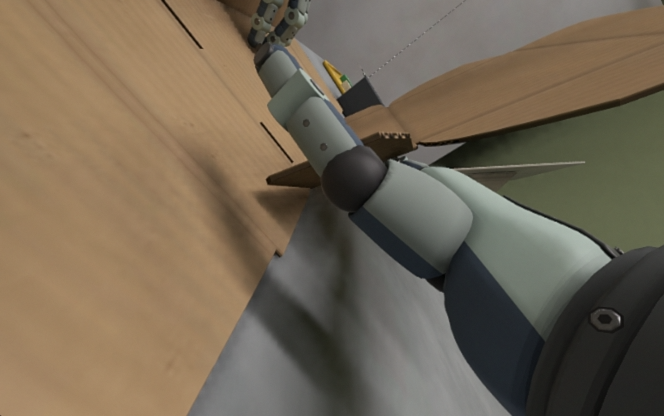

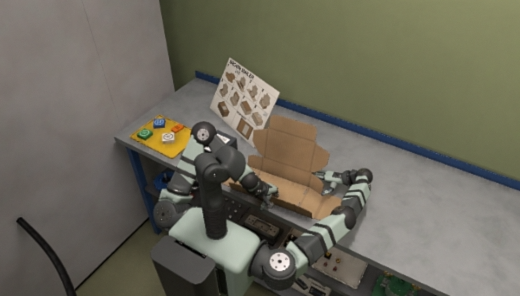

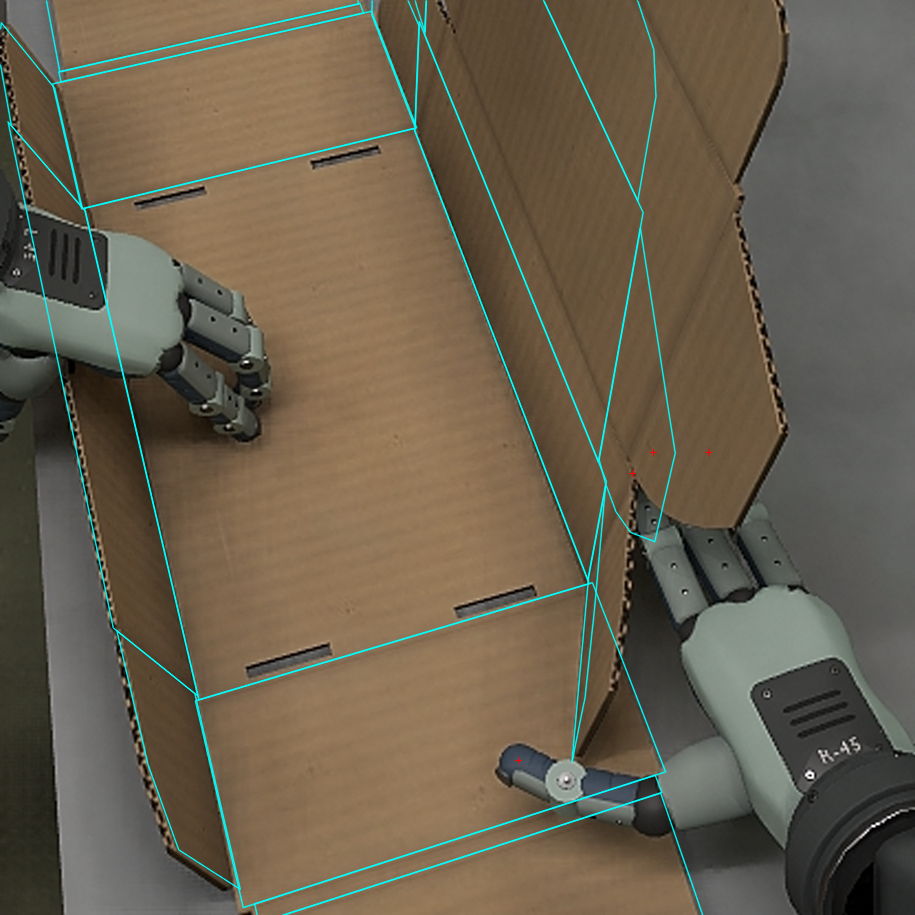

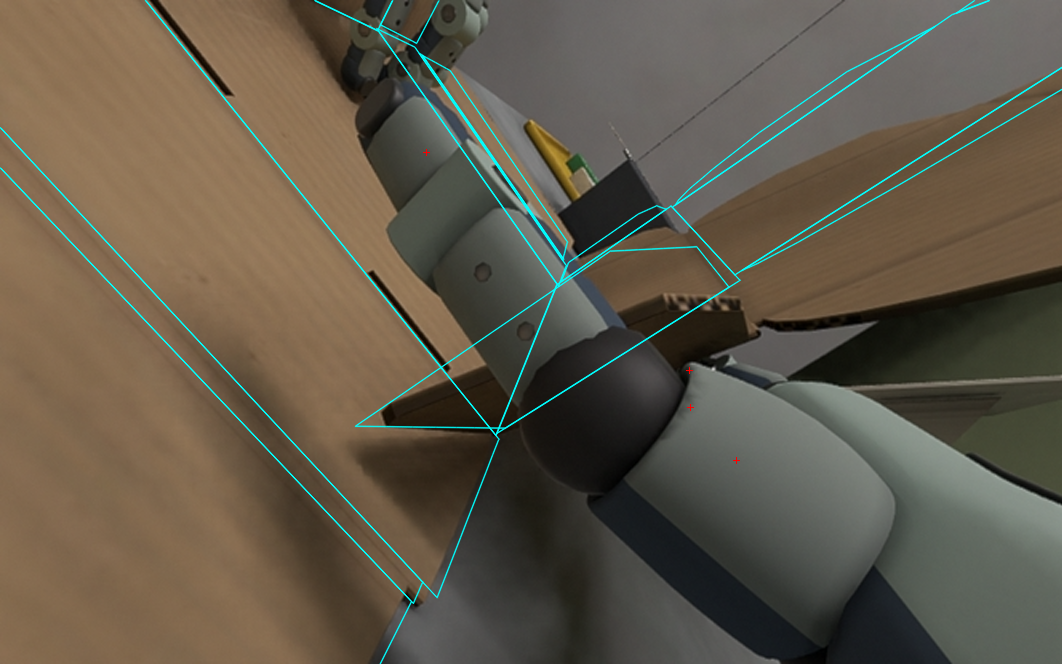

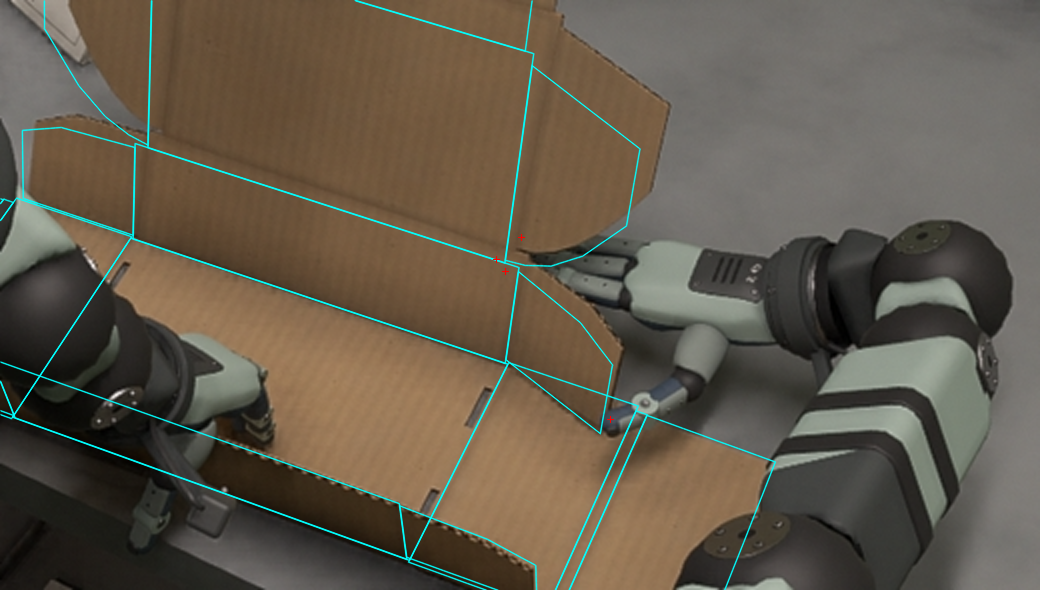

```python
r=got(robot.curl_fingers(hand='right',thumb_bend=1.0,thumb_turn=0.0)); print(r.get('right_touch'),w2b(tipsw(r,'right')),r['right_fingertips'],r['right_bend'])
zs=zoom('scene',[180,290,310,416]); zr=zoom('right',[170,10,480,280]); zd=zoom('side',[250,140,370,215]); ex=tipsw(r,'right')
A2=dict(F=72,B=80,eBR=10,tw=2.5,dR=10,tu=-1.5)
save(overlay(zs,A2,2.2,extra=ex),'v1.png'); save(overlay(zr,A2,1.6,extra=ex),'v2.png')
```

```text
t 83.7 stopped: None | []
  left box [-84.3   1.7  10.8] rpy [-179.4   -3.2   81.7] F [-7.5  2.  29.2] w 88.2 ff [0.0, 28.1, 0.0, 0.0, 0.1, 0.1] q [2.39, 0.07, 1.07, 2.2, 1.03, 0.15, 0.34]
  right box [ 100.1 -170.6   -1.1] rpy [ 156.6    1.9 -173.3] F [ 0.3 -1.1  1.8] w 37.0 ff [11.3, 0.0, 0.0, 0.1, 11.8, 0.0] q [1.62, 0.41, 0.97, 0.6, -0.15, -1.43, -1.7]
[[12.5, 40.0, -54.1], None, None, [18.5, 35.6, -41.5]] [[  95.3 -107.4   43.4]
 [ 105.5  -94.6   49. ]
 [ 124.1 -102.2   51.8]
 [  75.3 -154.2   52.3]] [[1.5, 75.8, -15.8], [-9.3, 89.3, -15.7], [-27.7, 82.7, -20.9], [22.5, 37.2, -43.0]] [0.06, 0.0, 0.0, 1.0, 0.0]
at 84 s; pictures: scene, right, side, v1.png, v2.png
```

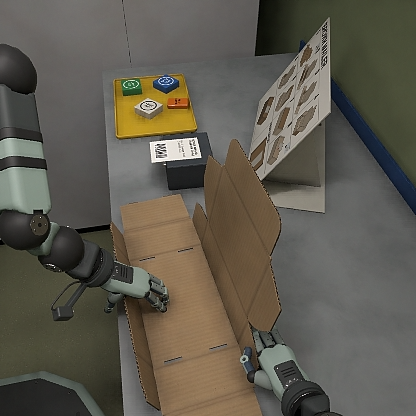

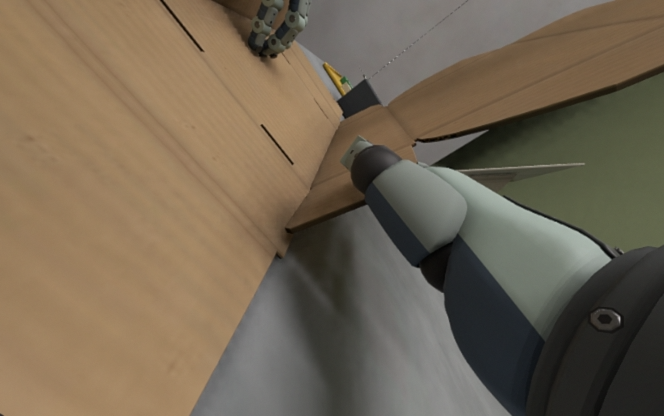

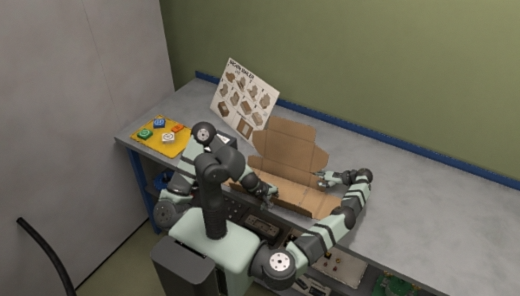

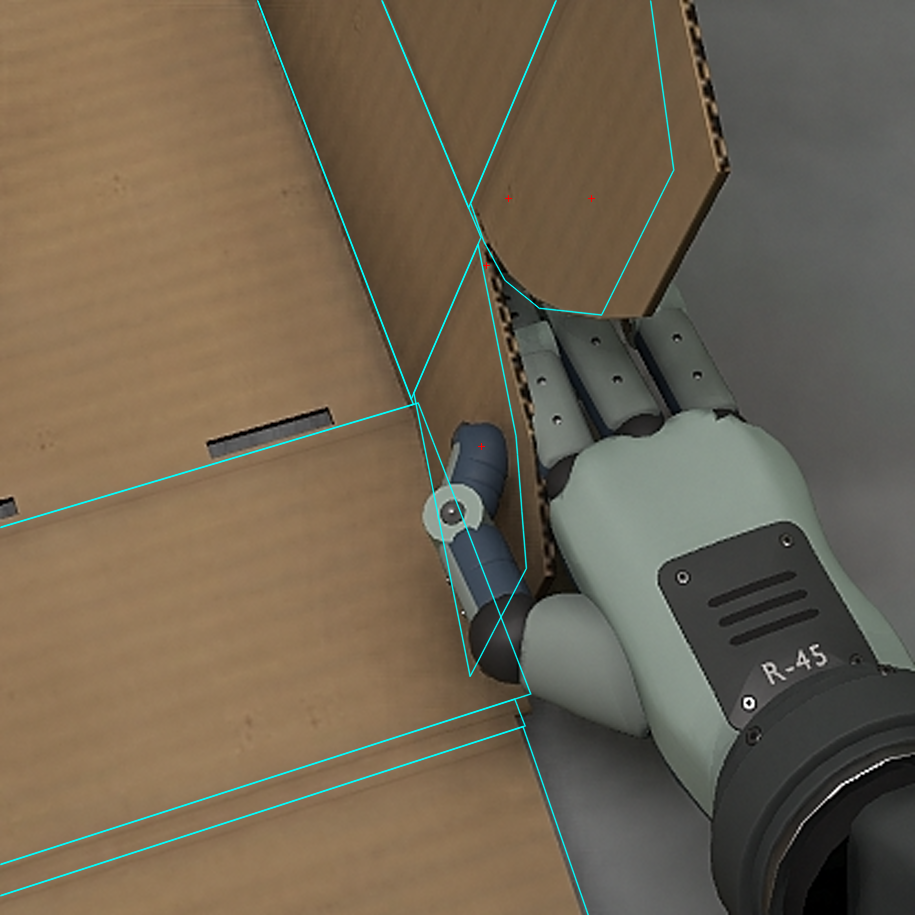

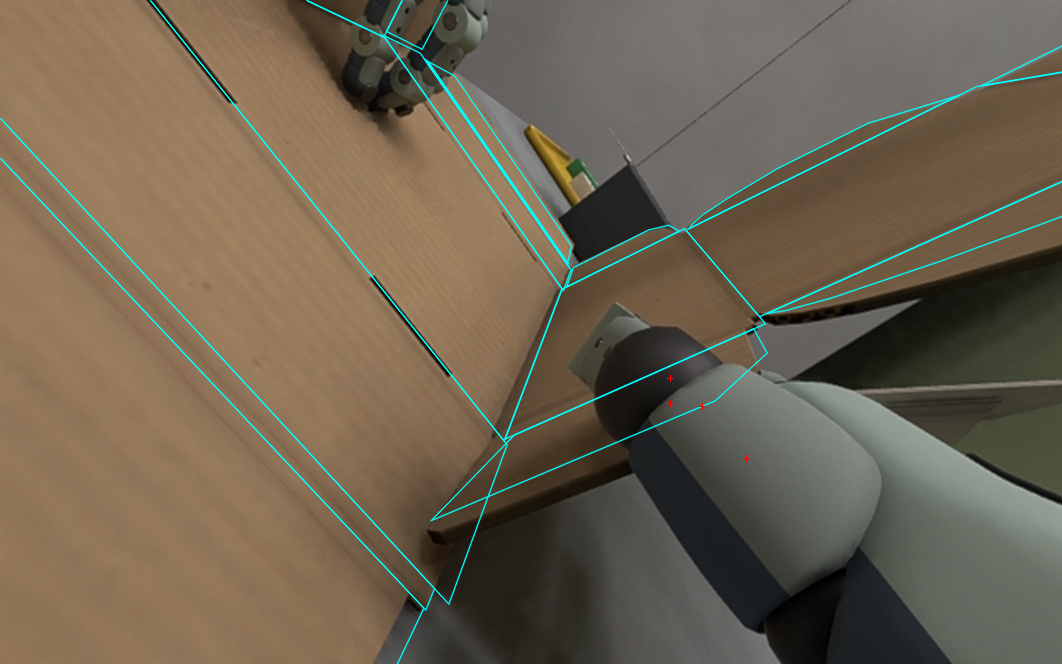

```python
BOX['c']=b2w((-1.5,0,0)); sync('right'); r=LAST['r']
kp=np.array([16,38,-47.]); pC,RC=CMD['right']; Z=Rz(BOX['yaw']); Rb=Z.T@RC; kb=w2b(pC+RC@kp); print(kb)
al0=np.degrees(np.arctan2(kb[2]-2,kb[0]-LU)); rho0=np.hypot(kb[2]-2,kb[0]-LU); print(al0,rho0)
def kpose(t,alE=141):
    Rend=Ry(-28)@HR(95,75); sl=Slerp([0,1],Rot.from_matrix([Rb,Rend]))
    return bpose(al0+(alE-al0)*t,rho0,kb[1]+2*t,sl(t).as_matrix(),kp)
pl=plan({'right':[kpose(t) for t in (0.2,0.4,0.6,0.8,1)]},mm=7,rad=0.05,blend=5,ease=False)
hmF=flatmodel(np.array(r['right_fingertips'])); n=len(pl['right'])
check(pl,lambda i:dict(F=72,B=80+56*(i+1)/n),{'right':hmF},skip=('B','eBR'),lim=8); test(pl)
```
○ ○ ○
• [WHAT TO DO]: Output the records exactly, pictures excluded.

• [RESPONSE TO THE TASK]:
```python
r=got(robot.curl_fingers(hand='right',thumb_bend=1.0,thumb_turn=0.0)); print(r.get('right_touch'),w2b(tipsw(r,'right')),r['right_fingertips'],r['right_bend'])
zs=zoom('scene',[180,290,310,416]); zr=zoom('right',[170,10,480,280]); zd=zoom('side',[250,140,370,215]); ex=tipsw(r,'right')
A2=dict(F=72,B=80,eBR=10,tw=2.5,dR=10,tu=-1.5)
save(overlay(zs,A2,2.2,extra=ex),'v1.png'); save(overlay(zr,A2,1.6,extra=ex),'v2.png')
```

```text
t 83.7 stopped: None | []
  left box [-84.3   1.7  10.8] rpy [-179.4   -3.2   81.7] F [-7.5  2.  29.2] w 88.2 ff [0.0, 28.1, 0.0, 0.0, 0.1, 0.1] q [2.39, 0.07, 1.07, 2.2, 1.03, 0.15, 0.34]
  right box [ 100.1 -170.6   -1.1] rpy [ 156.6    1.9 -173.3] F [ 0.3 -1.1  1.8] w 37.0 ff [11.3, 0.0, 0.0, 0.1, 11.8, 0.0] q [1.62, 0.41, 0.97, 0.6, -0.15, -1.43, -1.7]
[[12.5, 40.0, -54.1], None, None, [18.5, 35.6, -41.5]] [[  95.3 -107.4   43.4]
 [ 105.5  -94.6   49. ]
 [ 124.1 -102.2   51.8]
 [  75.3 -154.2   52.3]] [[1.5, 75.8, -15.8], [-9.3, 89.3, -15.7], [-27.7, 82.7, -20.9], [22.5, 37.2, -43.0]] [0.06, 0.0, 0.0, 1.0, 0.0]
at 84 s; pictures: scene, right, side, v1.png, v2.png
```






```python
BOX['c']=b2w((-1.5,0,0)); sync('right'); r=LAST['r']
kp=np.array([16,38,-47.]); pC,RC=CMD['right']; Z=Rz(BOX['yaw']); Rb=Z.T@RC; kb=w2b(pC+RC@kp); print(kb)
al0=np.degrees(np.arctan2(kb[2]-2,kb[0]-LU)); rho0=np.hypot(kb[2]-2,kb[0]-LU); print(al0,rho0)
def kpose(t,alE=141):
    Rend=Ry(-28)@HR(95,75); sl=Slerp([0,1],Rot.from_matrix([Rb,Rend]))
    return bpose(al0+(alE-al0)*t,rho0,kb[1]+2*t,sl(t).as_matrix(),kp)
pl=plan({'right':[kpose(t) for t in (0.2,0.4,0.6,0.8,1)]},mm=7,rad=0.05,blend=5,ease=False)
hmF=flatmodel(np.array(r['right_fingertips'])); n=len(pl['right'])
check(pl,lambda i:dict(F=72,B=80+56*(i+1)/n),{'right':hmF},skip=('B','eBR'),lim=8); test(pl)
```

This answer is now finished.